ECB raises interest rates and adjusts bank lending conditions
The ECB was widely expected to increase 75 basis points for the second month in a row as part of its plan to rein in ever-rising inflation. But markets were waiting for a decision on bank support, which the ECB has done today.
Unlike last September’s meeting, none of the policymakers on the ECB’s Board of Governors, which met today, was opposed to the 75-point increase, the second consecutive massive increase, and the third this year.
The ECB raised the deposit rate to 1.50 percent and the main interest rate on refinancing to 2 percent, the highest level since 2008.

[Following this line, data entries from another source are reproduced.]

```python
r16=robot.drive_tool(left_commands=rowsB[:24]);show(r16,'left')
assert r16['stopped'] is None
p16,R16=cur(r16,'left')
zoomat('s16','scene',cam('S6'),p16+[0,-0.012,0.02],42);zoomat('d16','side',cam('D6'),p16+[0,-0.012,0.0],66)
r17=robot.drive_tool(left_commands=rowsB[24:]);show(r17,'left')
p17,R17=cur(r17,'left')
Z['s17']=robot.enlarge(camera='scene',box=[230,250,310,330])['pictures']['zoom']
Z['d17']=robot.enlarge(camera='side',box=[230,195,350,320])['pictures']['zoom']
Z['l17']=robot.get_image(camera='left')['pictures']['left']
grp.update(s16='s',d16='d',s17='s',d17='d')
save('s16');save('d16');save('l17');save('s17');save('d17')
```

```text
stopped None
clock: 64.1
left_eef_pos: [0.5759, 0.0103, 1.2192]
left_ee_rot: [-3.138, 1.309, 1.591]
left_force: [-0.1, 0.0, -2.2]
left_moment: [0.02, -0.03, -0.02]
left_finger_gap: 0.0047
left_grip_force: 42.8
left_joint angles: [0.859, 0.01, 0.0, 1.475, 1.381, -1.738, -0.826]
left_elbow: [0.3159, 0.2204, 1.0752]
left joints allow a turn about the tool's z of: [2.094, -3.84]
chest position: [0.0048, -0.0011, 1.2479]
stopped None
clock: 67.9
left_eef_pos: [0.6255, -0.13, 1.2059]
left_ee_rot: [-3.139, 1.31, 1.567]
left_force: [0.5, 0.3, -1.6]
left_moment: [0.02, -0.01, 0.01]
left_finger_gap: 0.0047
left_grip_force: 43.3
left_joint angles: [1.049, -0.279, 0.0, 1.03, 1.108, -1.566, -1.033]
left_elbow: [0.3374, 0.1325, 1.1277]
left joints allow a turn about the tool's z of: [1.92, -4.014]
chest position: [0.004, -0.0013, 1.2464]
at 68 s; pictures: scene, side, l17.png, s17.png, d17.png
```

Given inflationary pressures as September’s inflation rate came in at around 10 percent, analysts expect another rise of at least 50 basis points in December. The bank’s main interest rate is currently 0.75 percent.
“There appears to be a growing consensus in favor of having the deposit rate at 2 percent by the end of the year, which means a 50-basis point rise in December, with the economic outlook and inflation reassessed in early 2023,” CNBC quoted Frederik Ducrozet, head of macroeconomic research at Pictet Wealth, as quoted by CNBC.
In a statement after the meeting, the ECB expected to raise interest rates further to ensure that inflation returns in time to the 2 percent inflation target in the medium term.
It pointed out that inflation remains very high and “will remain above the target for an extended period,” and that the bank’s monetary policy is aimed at reducing support for demand and protecting against the risks of an ongoing upward shift in inflation expectations.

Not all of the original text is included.